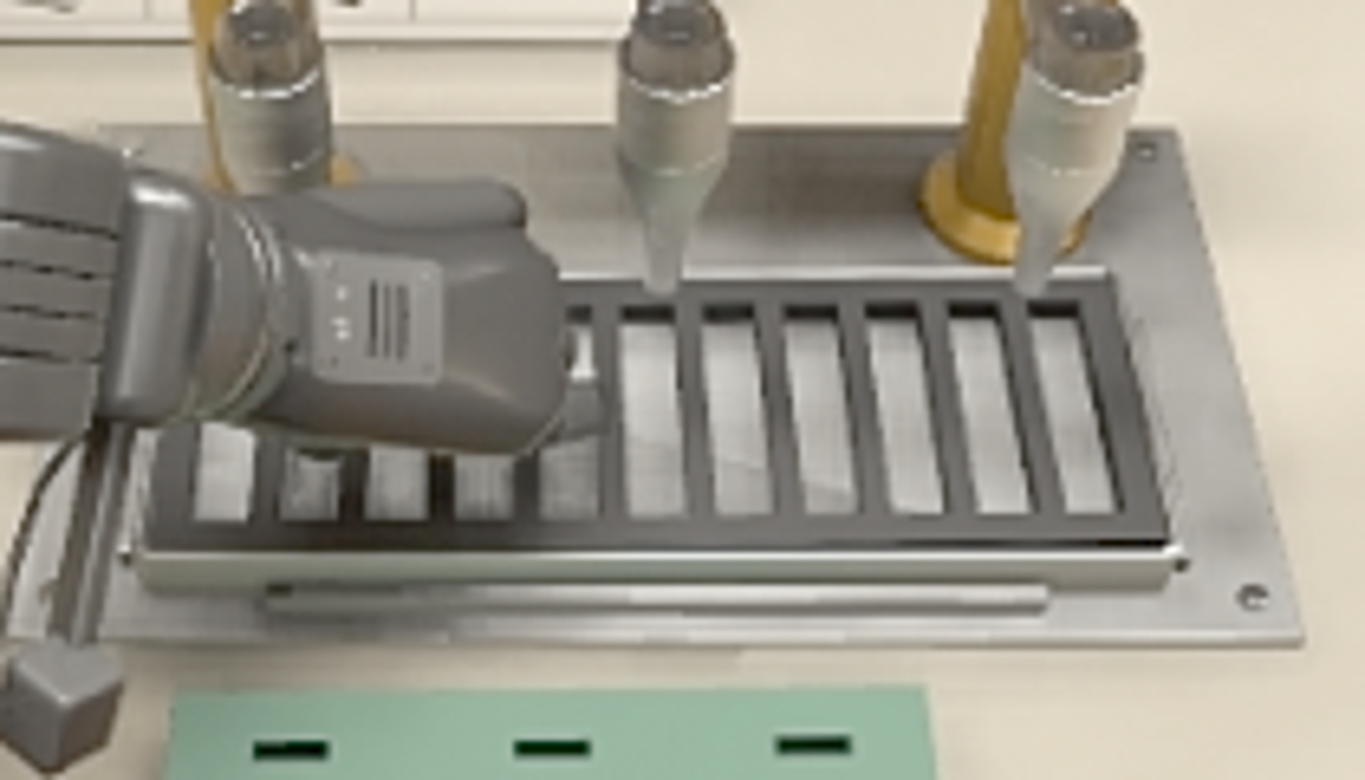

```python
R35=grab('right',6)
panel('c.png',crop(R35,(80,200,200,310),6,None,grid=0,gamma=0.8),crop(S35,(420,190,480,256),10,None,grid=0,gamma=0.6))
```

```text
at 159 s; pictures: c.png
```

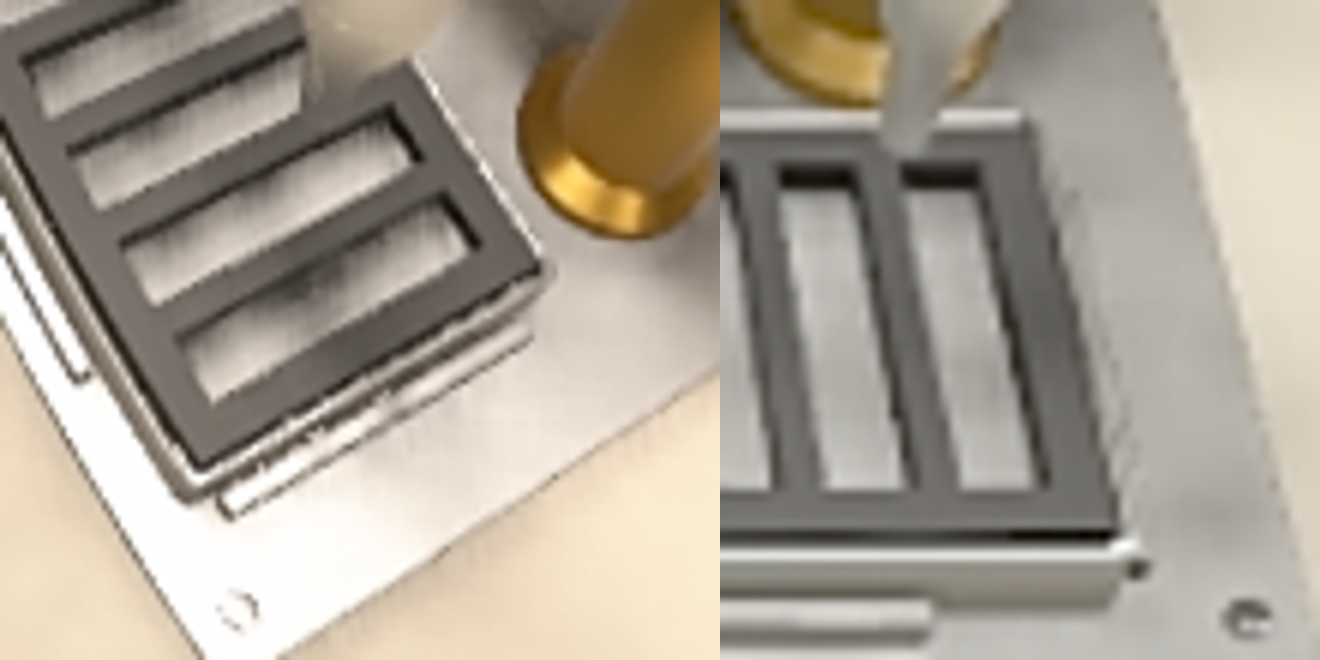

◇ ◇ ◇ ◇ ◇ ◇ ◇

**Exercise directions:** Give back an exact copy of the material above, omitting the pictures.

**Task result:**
```python
R35=grab('right',6)
panel('c.png',crop(R35,(80,200,200,310),6,None,grid=0,gamma=0.8),crop(S35,(420,190,480,256),10,None,grid=0,gamma=0.6))
```

```text
at 159 s; pictures: c.png
```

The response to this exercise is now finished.